Children in Manhattan’s Murray Hill neighborhood in New York. Photo: Noam Galai/Getty Images
Solving the mystery of how the coronavirus impacts children has gained sudden steam, as doctors try to determine if there’s a link between COVID-19 and kids with a severe inflammatory illness, and researchers try to pin down their contagiousness before schools reopen.
Driving the news: New York hospitals have reported 73 suspected cases with three deaths from the inflammatory illness as of Saturday, Gov. Andrew Cuomo said at a briefing.
- Persistent fever and inflammation
- Abnormal, sudden or rapid heart rhythm
- Weak pulse and rapid breathing
- Dizziness or loss of consciousness
Doctors have described children “screaming from stomach pain” while hospitalized for shock, Jane Newburger of Boston Children’s Hospital told the Washington Post.
- In some, arteries in their hearts swelled, similar to Kawasaki disease, a rare condition most often seen in infants and small children that causes blood vessel inflammation, she said.
- Researchers remain uncertain if this is being caused by COVID-19, but most children appear to have a link. Some affected children have tested positive for coronavirus antibodies, suggesting that the inflammation is “delayed,” Nancy Fliesler of Boston Children’s Hospital wrote on Friday.
What’s happening: More information is trickling in from various places.
- In New York City, some children required cardiac support, over half required mechanical ventilators, and most required blood pressure support, the city’s health department said Monday. The state issued an an advisory on Tuesday.
- Doctors in the U.K. reported a rise in April of these symptoms among children, some of whom tested positive for the coronavirus, the country’s Pediatric Intensive Care Society said in late April, citing an alert from the NHS. The Lancet published a report earlier this week detailing a cluster of cases.
- The Los Angeles Children’s Hospital had diagnosed three children with the inflammatory syndrome as of Friday. Doctors there say the syndrome is not contagious.
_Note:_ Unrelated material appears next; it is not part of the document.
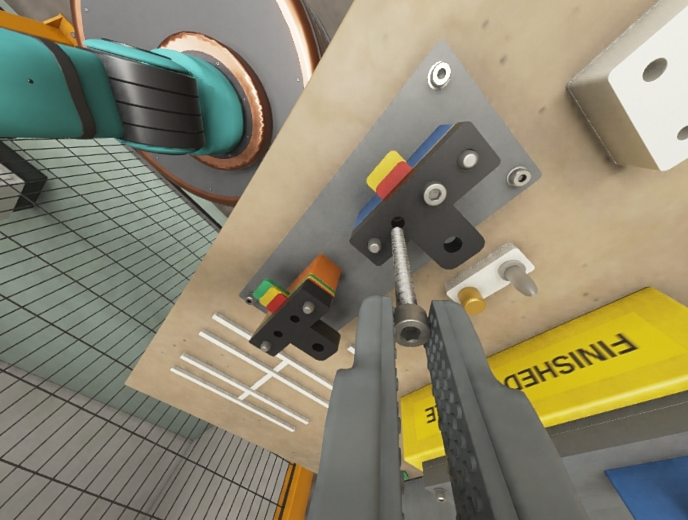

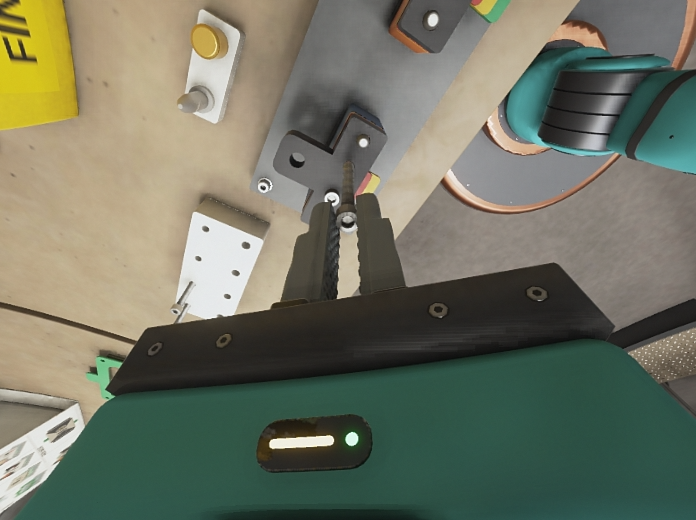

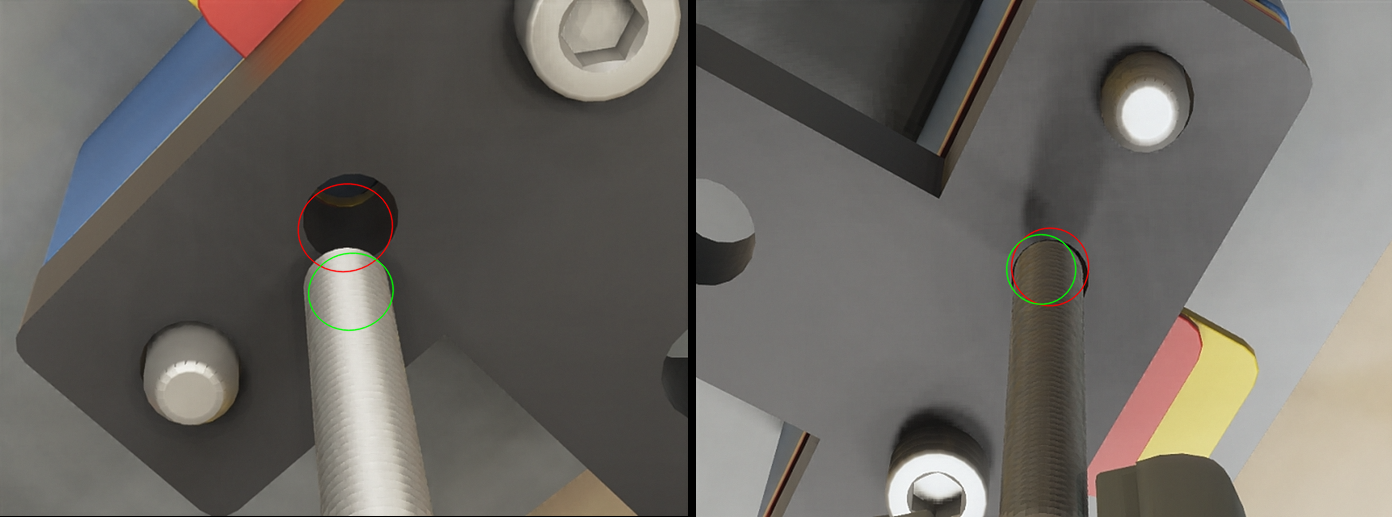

- In Delaware, a few cases have occurred over the last few months, a cardiologist with Nemours Children’s Health System told a local NPR affiliate station on Friday.
- Most affected children have responded well to treatment, the WashPost reports.
“I’m thinking of it kind of like the tip of the iceberg,” Jane Burns, a professor of pediatrics at the UC San Diego School of Medicine, told the WashPost. “There’s this very small number of patients, thankfully, who are presenting with this shock syndrome.”
The big picture: Early studies from China and the U.S. show that while children of all ages are at risk for the coronavirus, they are experiencing milder complications from the disease than adults, per the Centers for Disease Control and Prevention.
But, but, but: Two recent papers, while not definitive, offer evidence that children can transmit the virus.
- A report published in the journal Science found that while children have lower infection rates, they have three times as many contacts as adults and about as many opportunities to become infected.
- A study in Germany, which was not yet peer-reviewed, found that infected children carry at least as much virus as adults, and in some instances, more.
What’s next: The CDC is funding a $2.1 million study of 800 children who have been hospitalized after testing positive for the coronavirus through Boston Children’s Hospital. The study aims to understand why some children are more vulnerable to the disease.
- New York’s city and state health departments have urged all hospitals to immediately report cases of the syndrome.
- New York is helping to develop national criteria for identifying the disease at the request of the CDC, Cuomo said.